November has been declared Long Term Care Awareness Month by the American Association of Long Term Care Insurance. On a related note, November is National Family Caregiver’s Month. But once care giving services are needed, it is probably too late to purchase long term care insurance. This insurance is one of the most important ways to plan for possible future care.

Traditional health insurance isn’t designed to cover long term care and many Americans may need long term care at some point in their lives. Generally, Medicare isn't designed to adequately cover long term care costs. Since many Americans do not yet own long term care insurance, the burden of care giving often falls upon unpaid family caregivers. Although all long term care needs, by definition, last more than 90 days, many people need help for much longer, sometimes for years. This can be a significant physical, financial and emotional burden for family caregivers.

In an effort to encourage Americans to prepare for their future long term care needs, Long Term Care Awareness Month reminds all of the importance of this planning.
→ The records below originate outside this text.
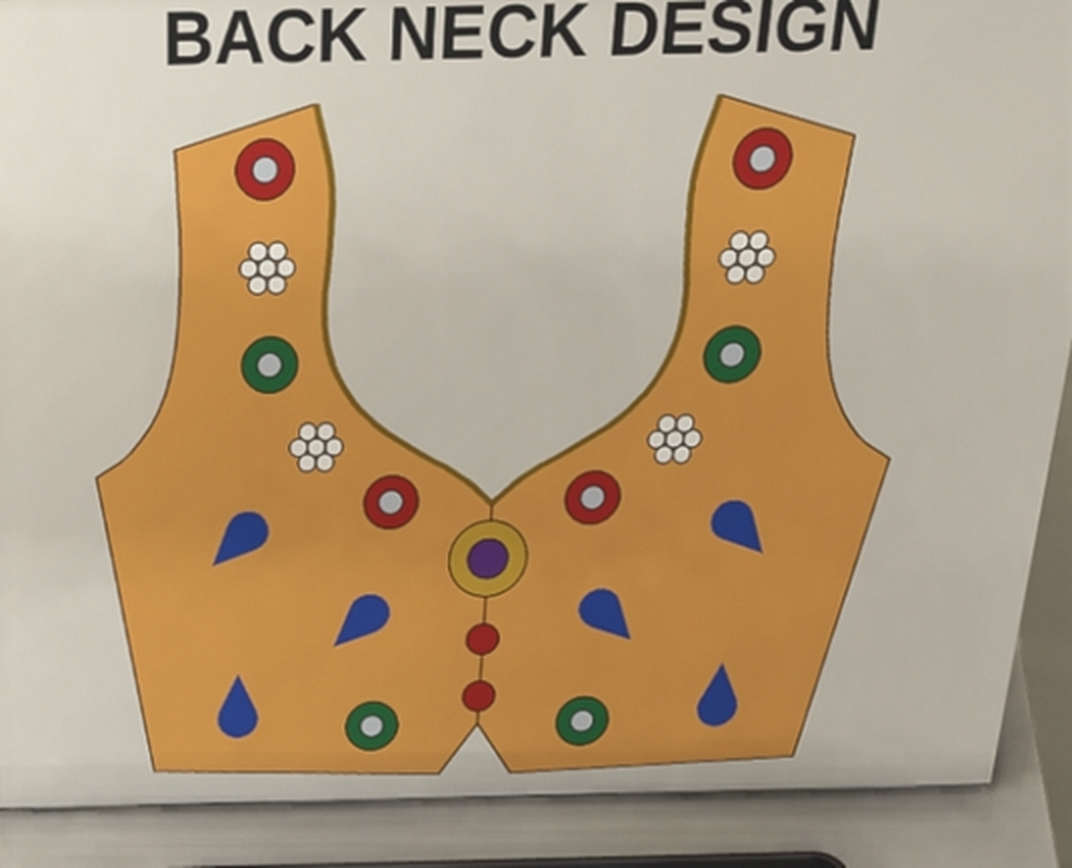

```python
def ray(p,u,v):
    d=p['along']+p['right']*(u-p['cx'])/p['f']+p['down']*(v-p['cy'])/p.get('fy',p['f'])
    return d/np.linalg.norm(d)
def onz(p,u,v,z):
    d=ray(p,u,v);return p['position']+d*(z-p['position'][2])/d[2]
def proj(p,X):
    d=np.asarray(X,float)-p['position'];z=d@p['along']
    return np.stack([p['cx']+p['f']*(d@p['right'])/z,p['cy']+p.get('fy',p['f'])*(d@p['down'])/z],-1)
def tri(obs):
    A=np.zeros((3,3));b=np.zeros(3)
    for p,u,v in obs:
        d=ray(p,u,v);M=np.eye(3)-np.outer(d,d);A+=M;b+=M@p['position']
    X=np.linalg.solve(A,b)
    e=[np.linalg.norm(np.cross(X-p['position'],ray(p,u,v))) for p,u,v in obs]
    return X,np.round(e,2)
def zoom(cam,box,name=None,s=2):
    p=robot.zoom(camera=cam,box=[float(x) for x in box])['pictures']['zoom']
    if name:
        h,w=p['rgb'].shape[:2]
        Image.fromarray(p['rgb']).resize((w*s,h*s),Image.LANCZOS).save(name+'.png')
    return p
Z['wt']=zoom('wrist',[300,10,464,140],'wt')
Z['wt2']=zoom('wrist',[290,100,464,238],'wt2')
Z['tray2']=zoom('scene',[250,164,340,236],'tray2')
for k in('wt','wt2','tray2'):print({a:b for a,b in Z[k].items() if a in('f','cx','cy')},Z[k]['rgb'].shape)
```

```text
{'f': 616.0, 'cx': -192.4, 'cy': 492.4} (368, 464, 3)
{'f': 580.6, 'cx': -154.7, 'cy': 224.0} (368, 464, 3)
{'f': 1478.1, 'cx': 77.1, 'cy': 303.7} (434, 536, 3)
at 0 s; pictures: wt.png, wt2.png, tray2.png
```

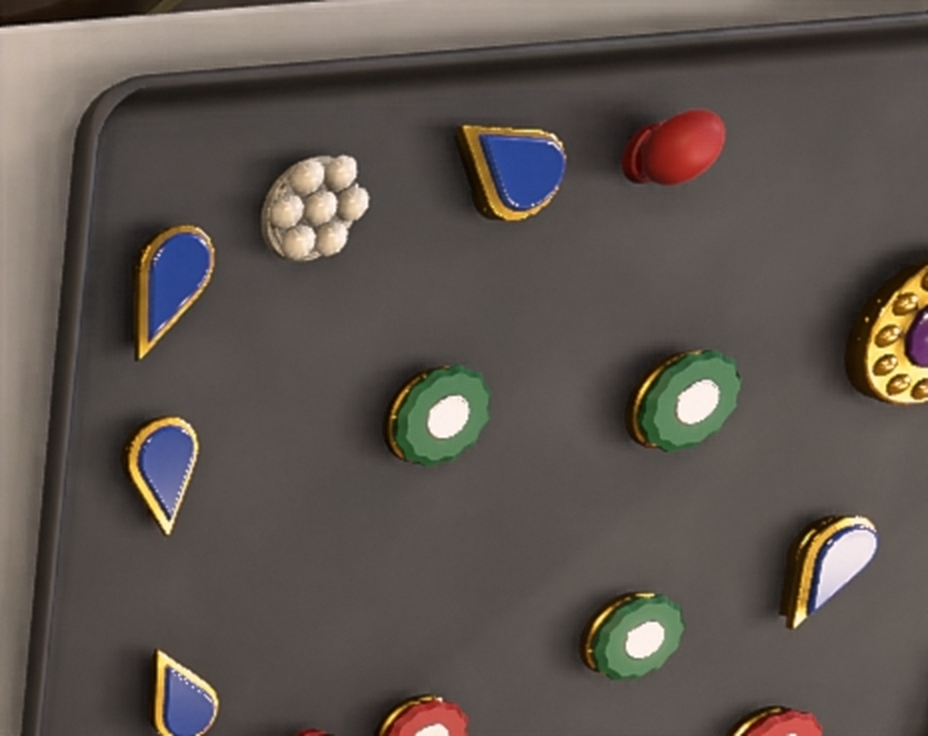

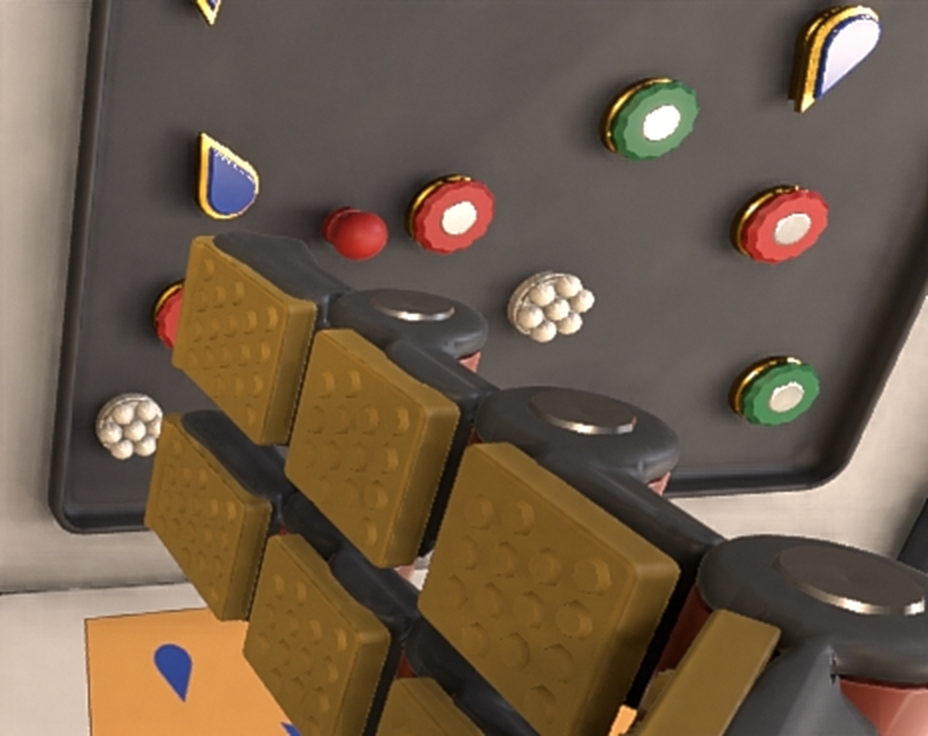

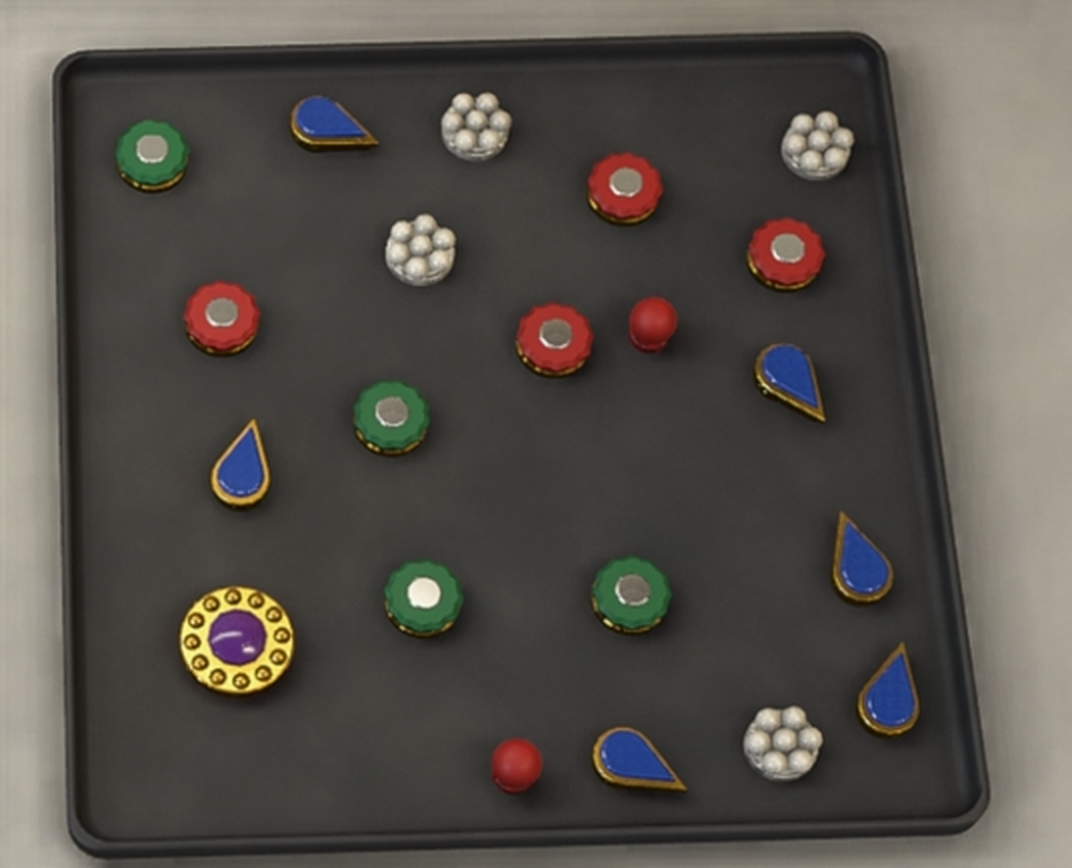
While most people don’t like to think of this aspect of retirement planning, it is just as important as drafting a will or saving for retirement.

Consider these facts:


  • By 2026, the population of Americans ages 65 and older will double to 71.5 million.
  • Between 2007 and 2015, the number of Americans ages 85 and older is expected to increase by 40 percent.
  • Among people turning 65 today, 69 percent will need some form of long-term care, whether in the community or in a residential care facility.
  • By 2020, 12 million older Americans will need long-term health care.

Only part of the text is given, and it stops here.